“I’ve started to think of your place as home,” I told Isaac, on the brink of falling asleep one night.
“Then what’s your place?”
“My place,” I answered, “is a storage box. And I put myself in it whenever I can’t be at home.”
We were quiet for a moment, holding each other in the dark. “No,” I said, though I didn’t mean no exactly, “not quite that. That’s too sad.” That last part, at least, I meant.
I have been in California for Christmas and the new year. I arrived a comfortable week before everything went to ice hell in North America; it was a long and laborious day of negotiating air travel, but at least it was not interrupted by historic weather. I reached San Francisco on schedule, and enjoyed a week in the city before Isaac and I came out to spend the week of the holiday proper in the suburbs, where his parents live.
I don’t have to go back until mid-January. This is my longest visit yet, and I am so relieved to find that I am still not tired of this—of any of it, really, but the waiting.
2022 was weird. I opened it by booking a one-way flight to Canada, after roughly two years of Covid-induced inertia in the UK. It was a sort of promise to myself: things were going to be different very soon, for the first time in a while. Things were going to change. I texted my mother before finalising my flights, asking her if she thought it made sense to fly so early in the day. She texted back: you’ve flown more often than me by now, so you know best what to do!
I was all in on Canada, and then Isaac happened. We’d been talking for a while, hanging out on a voice call and watching TV on the weekends—his mornings, my evenings, while we were still eight hours apart. We formally started dating on 8th February. I remember that because not twenty-four hours beforehand, I had made a disparaging tweet about Valentine’s Day; the kind you make when you’re lonely and wretched and about to upend your whole life anyway. Existence surprises you. I came to Canada three months later, and I met Isaac in person a week after that, and in a way that was the end of the future where I fought to stay in Canada for good. We filed our US immigration paperwork in June. I have been climbing the walls, frantic to move to America, ever since.
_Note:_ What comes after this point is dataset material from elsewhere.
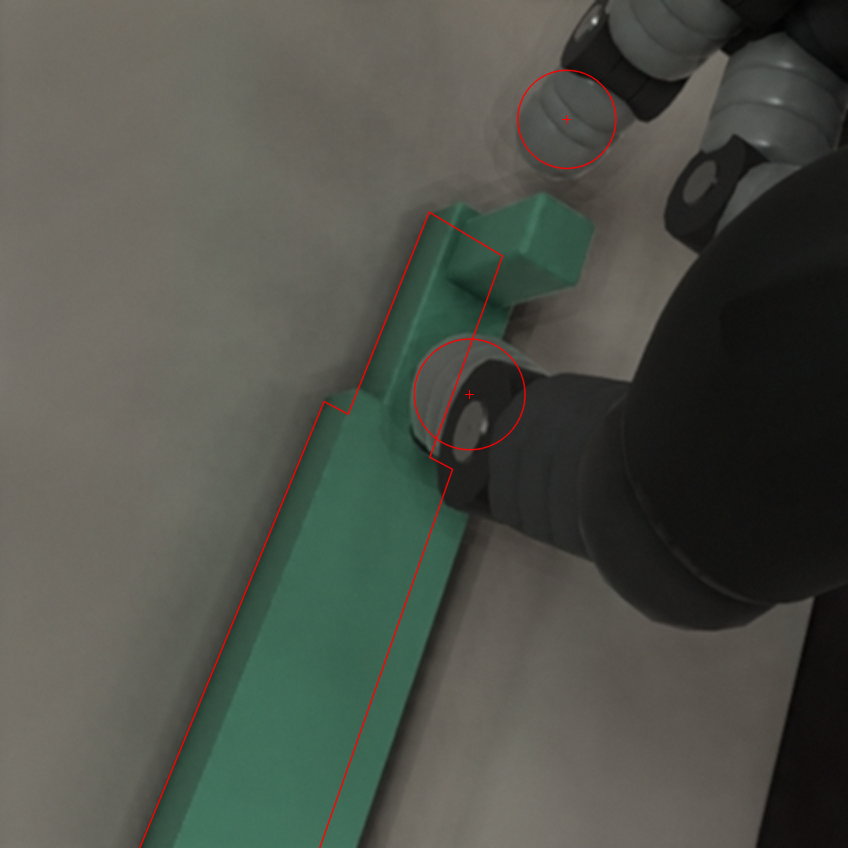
2022 has been a huge year, and I am accordingly exhausted. But a lot of that hugeness was just the process of laying groundwork; 2023 is not, in my estimation, about to be much less huge. If the stars align, our immigration petition will start to move forward this year. If I’m exceptionally lucky, I will maybe sell a book. It feels like an enormous amount of things to have committed to wanting, all at once; like my reach is wildly exceeding my grasp already, and yet I am still reaching.
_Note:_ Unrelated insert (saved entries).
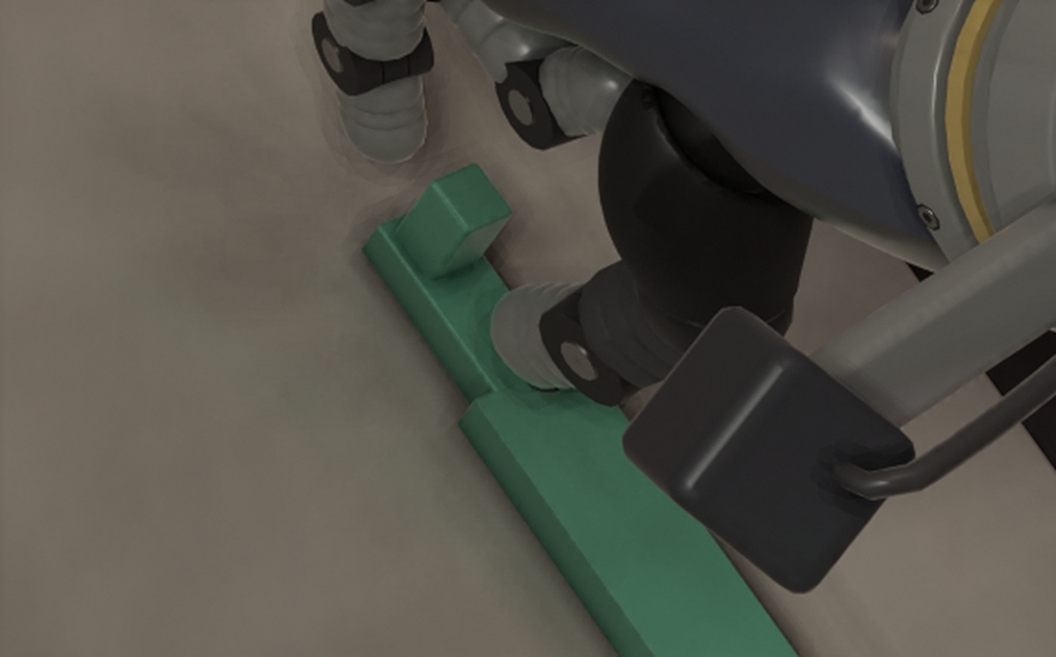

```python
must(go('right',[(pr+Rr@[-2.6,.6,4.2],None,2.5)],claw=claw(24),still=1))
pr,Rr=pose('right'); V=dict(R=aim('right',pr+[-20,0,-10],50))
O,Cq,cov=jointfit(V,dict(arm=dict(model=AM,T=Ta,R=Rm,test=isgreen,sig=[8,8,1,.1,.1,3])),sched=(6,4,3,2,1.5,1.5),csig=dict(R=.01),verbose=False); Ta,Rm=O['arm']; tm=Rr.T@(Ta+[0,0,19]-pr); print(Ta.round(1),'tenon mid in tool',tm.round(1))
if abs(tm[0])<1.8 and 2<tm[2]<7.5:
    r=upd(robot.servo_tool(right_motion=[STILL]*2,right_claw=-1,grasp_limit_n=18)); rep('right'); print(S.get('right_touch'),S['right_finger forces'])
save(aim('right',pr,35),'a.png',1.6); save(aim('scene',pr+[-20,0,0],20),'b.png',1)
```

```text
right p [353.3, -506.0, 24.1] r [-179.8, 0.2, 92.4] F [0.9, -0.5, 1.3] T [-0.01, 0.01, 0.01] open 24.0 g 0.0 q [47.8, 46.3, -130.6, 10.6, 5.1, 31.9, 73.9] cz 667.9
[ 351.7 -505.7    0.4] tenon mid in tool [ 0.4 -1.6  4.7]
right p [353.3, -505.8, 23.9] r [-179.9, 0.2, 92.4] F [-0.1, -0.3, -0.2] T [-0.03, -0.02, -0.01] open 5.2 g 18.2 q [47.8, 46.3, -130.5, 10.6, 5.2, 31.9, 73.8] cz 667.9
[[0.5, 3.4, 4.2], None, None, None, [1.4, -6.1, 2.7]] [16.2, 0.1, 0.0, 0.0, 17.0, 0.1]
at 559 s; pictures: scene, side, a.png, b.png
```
I’m trying to write this newsletter before I go back to Canada. You’ve all heard from me already when I’ve been newly back in Canada; and yet I never quite manage to write anything from the vantage point of California.
It’s harder for me to write reflectively when I’m preoccupied with my own happiness, the way I usually am when I’m with Isaac. People often ask me what I’ve done while visiting California, and my answer is usually a big shrug—even though we get up to plenty. Lots of little walks, usually a museum visit or two, and on both California visits so far we have ventured out on day trips with Isaac’s parents. But the real answer is that I’ve been happy. It is a remarkably consuming activity, happiness.
In Canada, right now, parts of my drywall are wet from a flood and my apartment no longer feels entirely safe for me. In Canada I probably have to worry about finding more freelance work this year, and I certainly have to worry (for the first time in my life!) about negotiating freelancer taxes. A lot of the respite I feel out here is illusory; it won’t last when I move here for real, because at that point I will bring my worries with me (they count as free checked baggage, I looked it up). But I feel wretched at the thought of going back. That isn’t how I wanted to feel about Canada, a country that has largely been kind to me since I arrived.
I know what will happen when I move out here. I’ll find myself steeped in a brand new set of political-climate worries, as urgent as the ones I felt living in England. I’ll bring the same old anxieties about money and work and writing, and pick up a couple of new ones borrowed from someone else’s ideas about marriage. Am I contributing enough? Am I still interesting, at home all day while I’m not allowed to work?
The trick, I assume, is to live from moment to moment; to take your eye off the future for half a goddamn second on occasion, as a treat. But it’s the first of the new year. It’s not the day for that, not quite.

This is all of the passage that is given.